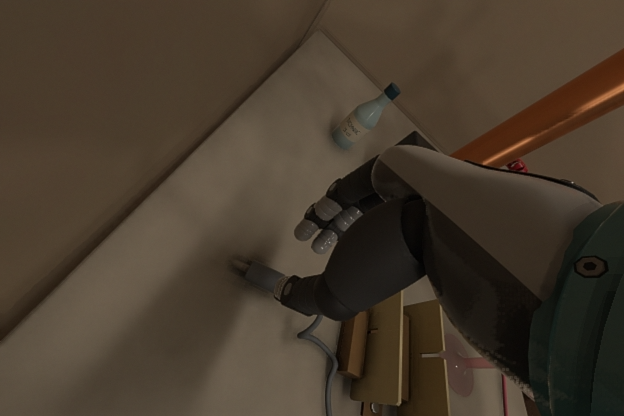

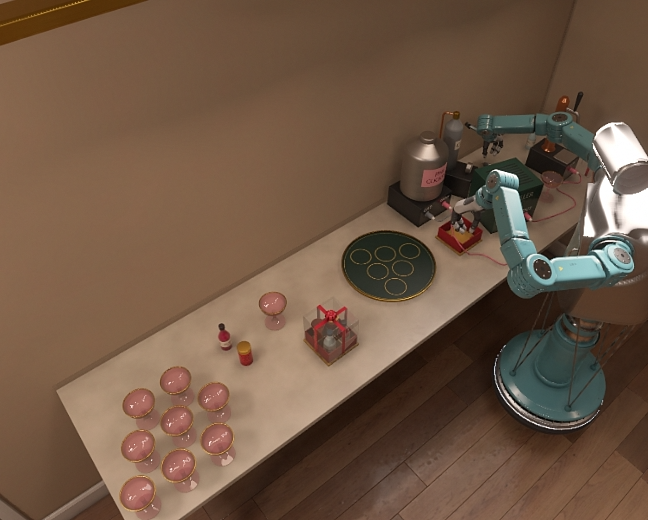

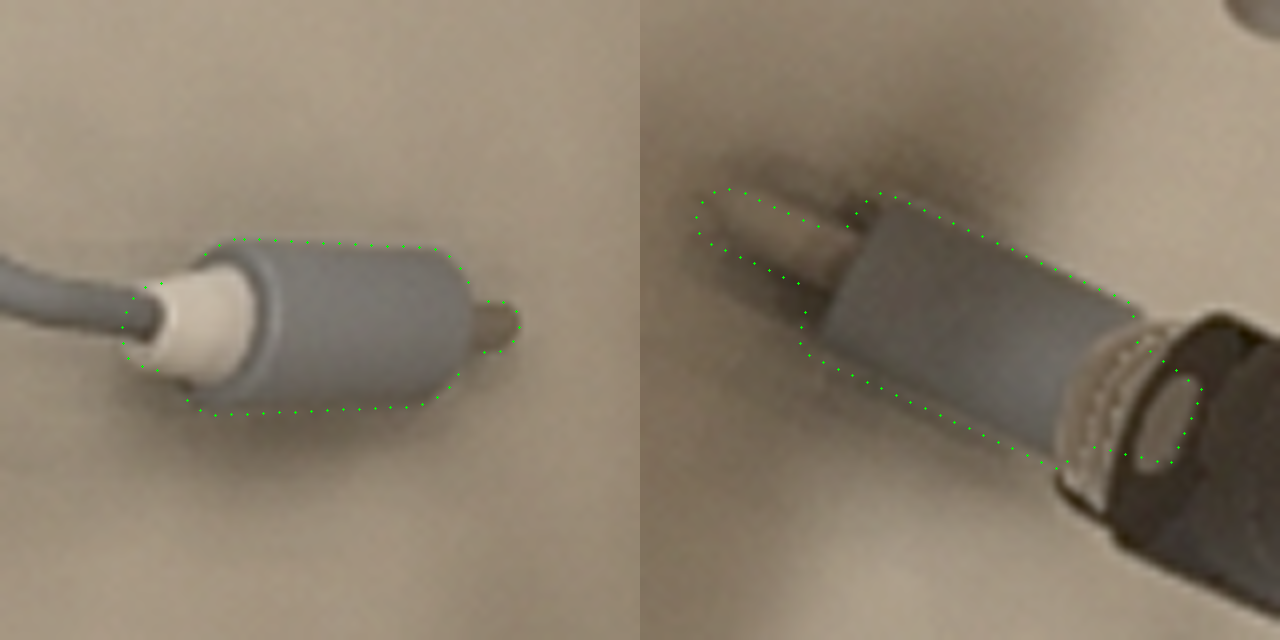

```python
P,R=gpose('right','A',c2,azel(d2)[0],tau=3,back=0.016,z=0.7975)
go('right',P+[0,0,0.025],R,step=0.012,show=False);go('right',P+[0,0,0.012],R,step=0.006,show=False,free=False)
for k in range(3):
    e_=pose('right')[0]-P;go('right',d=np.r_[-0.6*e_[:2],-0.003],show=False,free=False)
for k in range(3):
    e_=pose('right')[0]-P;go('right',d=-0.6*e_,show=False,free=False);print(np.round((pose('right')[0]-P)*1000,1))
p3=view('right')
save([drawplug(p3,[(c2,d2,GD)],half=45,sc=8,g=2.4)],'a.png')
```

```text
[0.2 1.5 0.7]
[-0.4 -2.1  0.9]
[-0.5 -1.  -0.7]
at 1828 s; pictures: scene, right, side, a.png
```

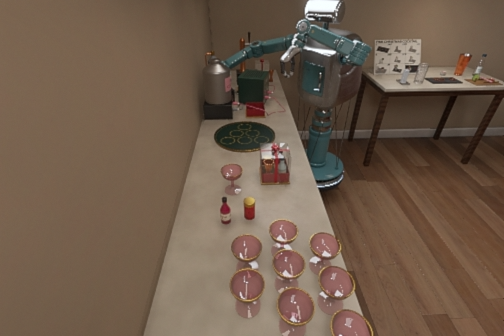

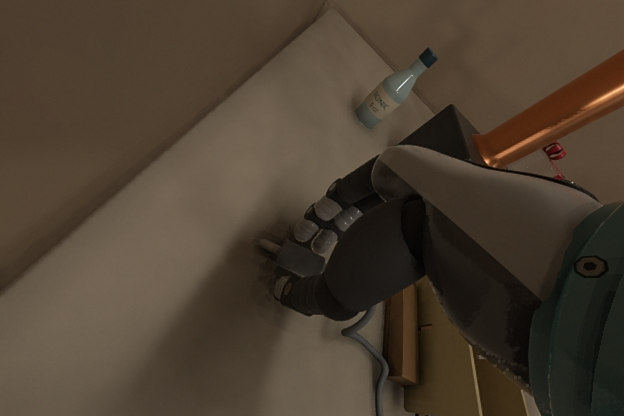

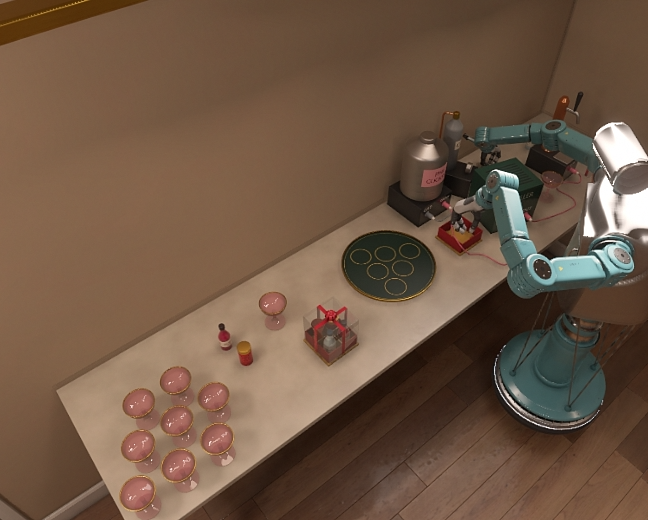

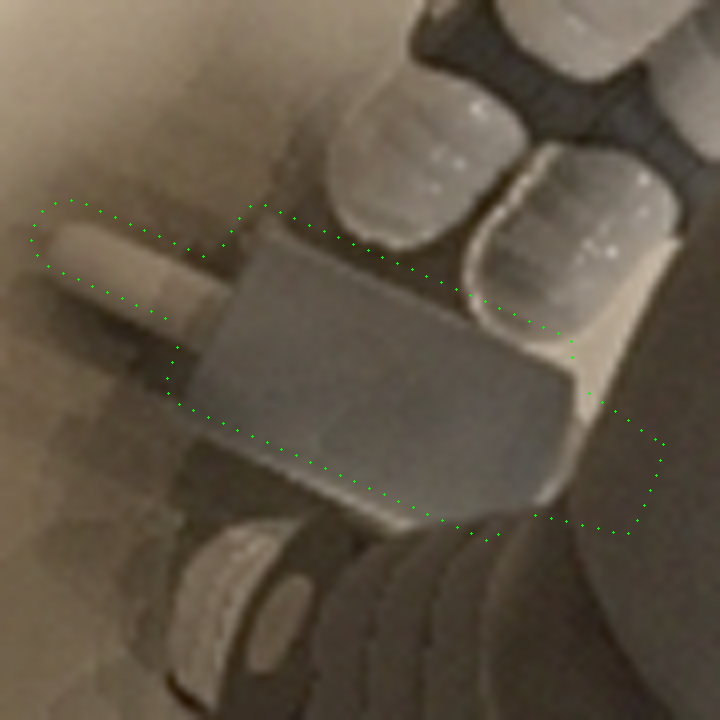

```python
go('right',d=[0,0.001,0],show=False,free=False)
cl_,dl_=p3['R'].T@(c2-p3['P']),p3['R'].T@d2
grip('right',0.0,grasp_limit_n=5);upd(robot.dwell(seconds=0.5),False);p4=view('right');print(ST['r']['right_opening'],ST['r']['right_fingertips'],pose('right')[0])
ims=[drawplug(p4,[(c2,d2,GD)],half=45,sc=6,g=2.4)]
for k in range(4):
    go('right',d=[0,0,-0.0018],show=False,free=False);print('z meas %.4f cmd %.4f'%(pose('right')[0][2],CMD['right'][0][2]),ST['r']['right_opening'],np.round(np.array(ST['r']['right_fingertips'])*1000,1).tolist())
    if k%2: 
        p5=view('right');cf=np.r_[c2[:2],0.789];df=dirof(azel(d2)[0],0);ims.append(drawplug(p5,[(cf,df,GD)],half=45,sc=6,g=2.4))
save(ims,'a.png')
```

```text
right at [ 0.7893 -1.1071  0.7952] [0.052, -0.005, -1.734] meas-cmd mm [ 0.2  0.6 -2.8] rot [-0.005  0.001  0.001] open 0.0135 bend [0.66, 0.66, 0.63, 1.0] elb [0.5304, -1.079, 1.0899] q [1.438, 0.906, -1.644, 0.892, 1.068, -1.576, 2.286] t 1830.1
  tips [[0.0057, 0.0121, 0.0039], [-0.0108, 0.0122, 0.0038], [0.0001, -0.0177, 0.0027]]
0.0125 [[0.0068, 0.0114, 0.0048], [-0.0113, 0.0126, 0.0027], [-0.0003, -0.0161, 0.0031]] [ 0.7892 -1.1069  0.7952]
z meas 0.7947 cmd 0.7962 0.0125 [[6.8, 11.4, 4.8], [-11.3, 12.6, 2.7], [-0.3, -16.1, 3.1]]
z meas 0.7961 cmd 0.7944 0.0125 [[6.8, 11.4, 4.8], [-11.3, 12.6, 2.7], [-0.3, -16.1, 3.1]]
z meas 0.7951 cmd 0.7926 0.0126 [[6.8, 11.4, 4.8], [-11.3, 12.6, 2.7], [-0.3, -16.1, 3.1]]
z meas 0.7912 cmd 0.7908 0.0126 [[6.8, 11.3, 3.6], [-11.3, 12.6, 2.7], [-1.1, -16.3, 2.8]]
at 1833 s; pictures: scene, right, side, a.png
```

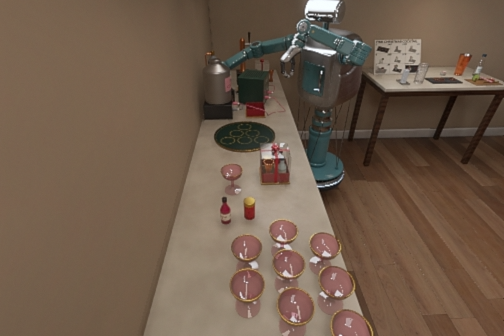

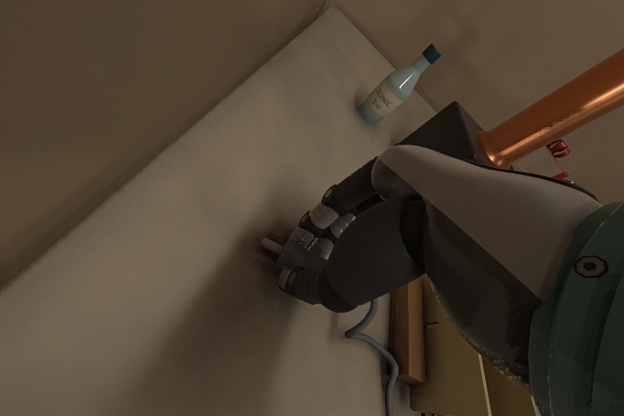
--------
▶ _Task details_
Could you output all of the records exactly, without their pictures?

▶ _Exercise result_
```python
P,R=gpose('right','A',c2,azel(d2)[0],tau=3,back=0.016,z=0.7975)
go('right',P+[0,0,0.025],R,step=0.012,show=False);go('right',P+[0,0,0.012],R,step=0.006,show=False,free=False)
for k in range(3):
    e_=pose('right')[0]-P;go('right',d=np.r_[-0.6*e_[:2],-0.003],show=False,free=False)
for k in range(3):
    e_=pose('right')[0]-P;go('right',d=-0.6*e_,show=False,free=False);print(np.round((pose('right')[0]-P)*1000,1))
p3=view('right')
save([drawplug(p3,[(c2,d2,GD)],half=45,sc=8,g=2.4)],'a.png')
```

```text
[0.2 1.5 0.7]
[-0.4 -2.1  0.9]
[-0.5 -1.  -0.7]
at 1828 s; pictures: scene, right, side, a.png
```





```python
go('right',d=[0,0.001,0],show=False,free=False)
cl_,dl_=p3['R'].T@(c2-p3['P']),p3['R'].T@d2
grip('right',0.0,grasp_limit_n=5);upd(robot.dwell(seconds=0.5),False);p4=view('right');print(ST['r']['right_opening'],ST['r']['right_fingertips'],pose('right')[0])
ims=[drawplug(p4,[(c2,d2,GD)],half=45,sc=6,g=2.4)]
for k in range(4):
    go('right',d=[0,0,-0.0018],show=False,free=False);print('z meas %.4f cmd %.4f'%(pose('right')[0][2],CMD['right'][0][2]),ST['r']['right_opening'],np.round(np.array(ST['r']['right_fingertips'])*1000,1).tolist())
    if k%2: 
        p5=view('right');cf=np.r_[c2[:2],0.789];df=dirof(azel(d2)[0],0);ims.append(drawplug(p5,[(cf,df,GD)],half=45,sc=6,g=2.4))
save(ims,'a.png')
```

```text
right at [ 0.7893 -1.1071  0.7952] [0.052, -0.005, -1.734] meas-cmd mm [ 0.2  0.6 -2.8] rot [-0.005  0.001  0.001] open 0.0135 bend [0.66, 0.66, 0.63, 1.0] elb [0.5304, -1.079, 1.0899] q [1.438, 0.906, -1.644, 0.892, 1.068, -1.576, 2.286] t 1830.1
  tips [[0.0057, 0.0121, 0.0039], [-0.0108, 0.0122, 0.0038], [0.0001, -0.0177, 0.0027]]
0.0125 [[0.0068, 0.0114, 0.0048], [-0.0113, 0.0126, 0.0027], [-0.0003, -0.0161, 0.0031]] [ 0.7892 -1.1069  0.7952]
z meas 0.7947 cmd 0.7962 0.0125 [[6.8, 11.4, 4.8], [-11.3, 12.6, 2.7], [-0.3, -16.1, 3.1]]
z meas 0.7961 cmd 0.7944 0.0125 [[6.8, 11.4, 4.8], [-11.3, 12.6, 2.7], [-0.3, -16.1, 3.1]]
z meas 0.7951 cmd 0.7926 0.0126 [[6.8, 11.4, 4.8], [-11.3, 12.6, 2.7], [-0.3, -16.1, 3.1]]
z meas 0.7912 cmd 0.7908 0.0126 [[6.8, 11.3, 3.6], [-11.3, 12.6, 2.7], [-1.1, -16.3, 2.8]]
at 1833 s; pictures: scene, right, side, a.png
```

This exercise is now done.